Gene J. Puskar/AP Photo
A help wanted sign hangs on the door of a Target store in Uniontown, Pennsylvania.
The usual suspects have been pointing to signs of inflation as a way of claiming that the Biden relief payments have been overheating the economy. This is complete malarkey. Happily, even the Federal Reserve is shooting down this nonsense.
The source of the alarm was the May report of the Labor Department that the Consumer Price Index had increased by 4.2 percent if you compare prices in April 2021 with April 2020. The “core” number, which excludes volatile food and energy prices, was up 3 percent.
This report followed an April CPI report that showed a year-to-year increase of 2.6 percent. The two taken together suggested that inflation might be accelerating.
The reason why this is not worrisome is that prices are basically rebounding from a deeply depressed base in the pit of the COVID recession a year ago. In March 2020, before the recession hit, core inflation was running at an annual rate of just 1.5 percent, or well below the Fed’s target rate.
As EPI’s Josh Bivens puts it:
Even several years of inflation above 2% would still not make up for years of too-slow price growth over the past 12 years, and making up for these years of too-slow price growth would go a long way toward reestablishing the credibility of the Federal Reserve inflation target. This is an opportunity, not a threat.
It’s true that there have been some sectoral price hikes that reflect factors that are not fundamentally macroeconomic, such as increases in the cost of Canadian lumber; or price changes resulting from the shortage of computer chips; or rises in housing prices reflecting scarcity and decades of bad housing policy.
But these are exactly the kind of sectoral price fluctuations that do not respond to the premature dousing of a recovery—which was the draconian remedy imposed by the Fed in the late 1970s, when inflation was real.
The lack of overheating is also reflected in the dismal rate of job creation. Only 266,000 jobs were created in April, according to the Bureau of Labor Statistics. And the number of net U.S. jobs lost since February 2020 is still 8.2 million.
In April, despite all the relief and recovery spending, the unemployment rate actually increased (to 6.1 percent), as people started rejoining the labor force and looking for jobs. We are very far from the full employment that generates serious inflationary pressures. Wage growth is still far below trend—and the post-2008 trend was nothing to brag about.
And speaking of jobs, conservative politicians and commenters have had a field day, contending that overly generous unemployment compensation benefits on top of income supports such as the Child Tax Credit leave many workers concluding that they’d rather stay home than take available jobs. The right-wing press runs articles showing that employers offering good jobs find no takers. In several states governed by Republicans, officials are refusing to take the federal supplemental unemployment benefits for workers.

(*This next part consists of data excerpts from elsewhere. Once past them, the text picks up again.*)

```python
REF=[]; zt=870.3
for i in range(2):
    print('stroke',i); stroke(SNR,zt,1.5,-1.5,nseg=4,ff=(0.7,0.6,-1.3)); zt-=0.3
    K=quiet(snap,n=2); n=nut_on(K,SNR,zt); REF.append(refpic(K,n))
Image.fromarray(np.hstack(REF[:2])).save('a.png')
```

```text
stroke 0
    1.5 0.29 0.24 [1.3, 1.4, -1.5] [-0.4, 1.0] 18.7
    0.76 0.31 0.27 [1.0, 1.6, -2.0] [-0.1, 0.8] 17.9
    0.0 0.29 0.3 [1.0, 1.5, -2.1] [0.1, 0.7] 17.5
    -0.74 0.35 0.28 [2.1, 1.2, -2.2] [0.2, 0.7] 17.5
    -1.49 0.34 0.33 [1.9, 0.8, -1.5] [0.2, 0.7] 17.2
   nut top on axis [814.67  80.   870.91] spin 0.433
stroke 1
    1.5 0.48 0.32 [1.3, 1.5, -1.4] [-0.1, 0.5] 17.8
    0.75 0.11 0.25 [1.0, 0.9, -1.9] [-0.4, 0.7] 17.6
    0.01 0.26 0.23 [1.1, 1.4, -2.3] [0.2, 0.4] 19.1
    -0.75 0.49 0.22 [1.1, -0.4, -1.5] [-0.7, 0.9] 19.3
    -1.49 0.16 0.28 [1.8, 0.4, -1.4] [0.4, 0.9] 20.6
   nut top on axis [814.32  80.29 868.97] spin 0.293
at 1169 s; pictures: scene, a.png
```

Meanwhile, Amazon runs ads touting its $15 minimum wage, and other low-wage employers are following suit.
It’s important to unpack what’s at work here. To the extent that increased social benefits and tightening labor markets are compelling employers to pay at least $15 an hour to find willing workers, that’s exactly the objective. We are still nowhere near the point where decent wages for workers will trigger accelerating inflation.
And to the extent that better-paying jobs can’t find workers, that challenge makes the case for targeted training programs (and not for outsourcing or special visas for indentured foreign workers).
In short, the package of recovery measures is beginning to do just what was intended. The inflation story is a fake. So is the story of spoiled low-wage workers staying home.
If we stay the course with Biden’s recovery plans, workers might actually see long-overdue raises—and consumers needn’t worry about higher prices.